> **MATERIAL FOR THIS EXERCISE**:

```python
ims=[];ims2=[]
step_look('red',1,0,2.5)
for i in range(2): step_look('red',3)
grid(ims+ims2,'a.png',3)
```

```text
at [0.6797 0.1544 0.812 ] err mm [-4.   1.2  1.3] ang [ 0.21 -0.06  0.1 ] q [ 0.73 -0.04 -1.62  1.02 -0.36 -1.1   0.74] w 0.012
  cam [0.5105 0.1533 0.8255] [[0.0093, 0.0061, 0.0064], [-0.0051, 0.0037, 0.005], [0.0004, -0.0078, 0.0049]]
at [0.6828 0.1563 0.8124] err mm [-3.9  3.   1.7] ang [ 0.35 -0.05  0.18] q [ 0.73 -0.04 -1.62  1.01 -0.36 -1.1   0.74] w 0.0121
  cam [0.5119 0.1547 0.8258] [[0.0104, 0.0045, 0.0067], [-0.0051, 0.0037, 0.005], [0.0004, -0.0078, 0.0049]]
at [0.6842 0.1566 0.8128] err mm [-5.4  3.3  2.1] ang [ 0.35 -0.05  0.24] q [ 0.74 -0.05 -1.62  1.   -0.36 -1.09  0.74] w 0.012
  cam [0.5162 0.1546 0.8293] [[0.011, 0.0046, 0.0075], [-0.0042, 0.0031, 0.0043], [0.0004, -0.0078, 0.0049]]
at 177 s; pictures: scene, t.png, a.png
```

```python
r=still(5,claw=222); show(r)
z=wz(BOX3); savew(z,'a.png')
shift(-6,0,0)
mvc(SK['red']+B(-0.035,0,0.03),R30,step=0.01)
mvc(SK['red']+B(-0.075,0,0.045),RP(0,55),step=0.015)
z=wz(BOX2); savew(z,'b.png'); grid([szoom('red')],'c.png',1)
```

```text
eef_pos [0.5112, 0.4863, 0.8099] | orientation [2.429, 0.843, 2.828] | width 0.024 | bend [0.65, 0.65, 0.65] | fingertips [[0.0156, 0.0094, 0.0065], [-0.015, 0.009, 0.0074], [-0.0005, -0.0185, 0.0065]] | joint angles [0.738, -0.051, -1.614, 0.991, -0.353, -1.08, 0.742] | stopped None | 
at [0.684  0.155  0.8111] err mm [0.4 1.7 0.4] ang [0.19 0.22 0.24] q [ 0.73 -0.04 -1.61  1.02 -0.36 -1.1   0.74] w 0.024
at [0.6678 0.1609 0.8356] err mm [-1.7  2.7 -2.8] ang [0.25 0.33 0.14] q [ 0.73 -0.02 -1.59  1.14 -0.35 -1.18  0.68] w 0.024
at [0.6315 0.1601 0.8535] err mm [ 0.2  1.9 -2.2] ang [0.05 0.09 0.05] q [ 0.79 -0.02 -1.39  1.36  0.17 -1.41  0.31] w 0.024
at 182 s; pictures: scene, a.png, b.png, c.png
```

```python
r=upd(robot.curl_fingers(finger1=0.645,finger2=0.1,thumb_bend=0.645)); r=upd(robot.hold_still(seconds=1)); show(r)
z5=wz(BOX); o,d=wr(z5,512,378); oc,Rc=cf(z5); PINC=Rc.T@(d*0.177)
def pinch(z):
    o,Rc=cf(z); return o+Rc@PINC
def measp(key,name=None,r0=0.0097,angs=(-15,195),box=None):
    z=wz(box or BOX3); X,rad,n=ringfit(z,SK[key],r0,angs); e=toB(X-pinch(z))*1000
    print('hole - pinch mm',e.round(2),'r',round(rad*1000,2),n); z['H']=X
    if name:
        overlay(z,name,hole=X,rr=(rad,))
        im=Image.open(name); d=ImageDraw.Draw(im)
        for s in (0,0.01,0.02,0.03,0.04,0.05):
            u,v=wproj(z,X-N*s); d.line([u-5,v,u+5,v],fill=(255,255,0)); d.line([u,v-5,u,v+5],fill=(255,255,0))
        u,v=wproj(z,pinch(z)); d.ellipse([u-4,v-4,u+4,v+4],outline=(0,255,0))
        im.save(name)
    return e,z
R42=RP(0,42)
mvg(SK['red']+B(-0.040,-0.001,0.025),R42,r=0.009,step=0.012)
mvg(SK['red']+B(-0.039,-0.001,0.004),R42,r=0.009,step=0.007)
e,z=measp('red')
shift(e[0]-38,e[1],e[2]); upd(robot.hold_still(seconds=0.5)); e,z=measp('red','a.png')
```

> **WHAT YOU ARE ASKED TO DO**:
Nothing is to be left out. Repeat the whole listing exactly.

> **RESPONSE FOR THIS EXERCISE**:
```python
ims=[];ims2=[]
step_look('red',1,0,2.5)
for i in range(2): step_look('red',3)
grid(ims+ims2,'a.png',3)
```

```text
at [0.6797 0.1544 0.812 ] err mm [-4.   1.2  1.3] ang [ 0.21 -0.06  0.1 ] q [ 0.73 -0.04 -1.62  1.02 -0.36 -1.1   0.74] w 0.012
  cam [0.5105 0.1533 0.8255] [[0.0093, 0.0061, 0.0064], [-0.0051, 0.0037, 0.005], [0.0004, -0.0078, 0.0049]]
at [0.6828 0.1563 0.8124] err mm [-3.9  3.   1.7] ang [ 0.35 -0.05  0.18] q [ 0.73 -0.04 -1.62  1.01 -0.36 -1.1   0.74] w 0.0121
  cam [0.5119 0.1547 0.8258] [[0.0104, 0.0045, 0.0067], [-0.0051, 0.0037, 0.005], [0.0004, -0.0078, 0.0049]]
at [0.6842 0.1566 0.8128] err mm [-5.4  3.3  2.1] ang [ 0.35 -0.05  0.24] q [ 0.74 -0.05 -1.62  1.   -0.36 -1.09  0.74] w 0.012
  cam [0.5162 0.1546 0.8293] [[0.011, 0.0046, 0.0075], [-0.0042, 0.0031, 0.0043], [0.0004, -0.0078, 0.0049]]
at 177 s; pictures: scene, t.png, a.png
```

```python
r=still(5,claw=222); show(r)
z=wz(BOX3); savew(z,'a.png')
shift(-6,0,0)
mvc(SK['red']+B(-0.035,0,0.03),R30,step=0.01)
mvc(SK['red']+B(-0.075,0,0.045),RP(0,55),step=0.015)
z=wz(BOX2); savew(z,'b.png'); grid([szoom('red')],'c.png',1)
```

```text
eef_pos [0.5112, 0.4863, 0.8099] | orientation [2.429, 0.843, 2.828] | width 0.024 | bend [0.65, 0.65, 0.65] | fingertips [[0.0156, 0.0094, 0.0065], [-0.015, 0.009, 0.0074], [-0.0005, -0.0185, 0.0065]] | joint angles [0.738, -0.051, -1.614, 0.991, -0.353, -1.08, 0.742] | stopped None | 
at [0.684  0.155  0.8111] err mm [0.4 1.7 0.4] ang [0.19 0.22 0.24] q [ 0.73 -0.04 -1.61  1.02 -0.36 -1.1   0.74] w 0.024
at [0.6678 0.1609 0.8356] err mm [-1.7  2.7 -2.8] ang [0.25 0.33 0.14] q [ 0.73 -0.02 -1.59  1.14 -0.35 -1.18  0.68] w 0.024
at [0.6315 0.1601 0.8535] err mm [ 0.2  1.9 -2.2] ang [0.05 0.09 0.05] q [ 0.79 -0.02 -1.39  1.36  0.17 -1.41  0.31] w 0.024
at 182 s; pictures: scene, a.png, b.png, c.png
```

```python
r=upd(robot.curl_fingers(finger1=0.645,finger2=0.1,thumb_bend=0.645)); r=upd(robot.hold_still(seconds=1)); show(r)
z5=wz(BOX); o,d=wr(z5,512,378); oc,Rc=cf(z5); PINC=Rc.T@(d*0.177)
def pinch(z):
    o,Rc=cf(z); return o+Rc@PINC
def measp(key,name=None,r0=0.0097,angs=(-15,195),box=None):
    z=wz(box or BOX3); X,rad,n=ringfit(z,SK[key],r0,angs); e=toB(X-pinch(z))*1000
    print('hole - pinch mm',e.round(2),'r',round(rad*1000,2),n); z['H']=X
    if name:
        overlay(z,name,hole=X,rr=(rad,))
        im=Image.open(name); d=ImageDraw.Draw(im)
        for s in (0,0.01,0.02,0.03,0.04,0.05):
            u,v=wproj(z,X-N*s); d.line([u-5,v,u+5,v],fill=(255,255,0)); d.line([u,v-5,u,v+5],fill=(255,255,0))
        u,v=wproj(z,pinch(z)); d.ellipse([u-4,v-4,u+4,v+4],outline=(0,255,0))
        im.save(name)
    return e,z
R42=RP(0,42)
mvg(SK['red']+B(-0.040,-0.001,0.025),R42,r=0.009,step=0.012)
mvg(SK['red']+B(-0.039,-0.001,0.004),R42,r=0.009,step=0.007)
e,z=measp('red')
shift(e[0]-38,e[1],e[2]); upd(robot.hold_still(seconds=0.5)); e,z=measp('red','a.png')
```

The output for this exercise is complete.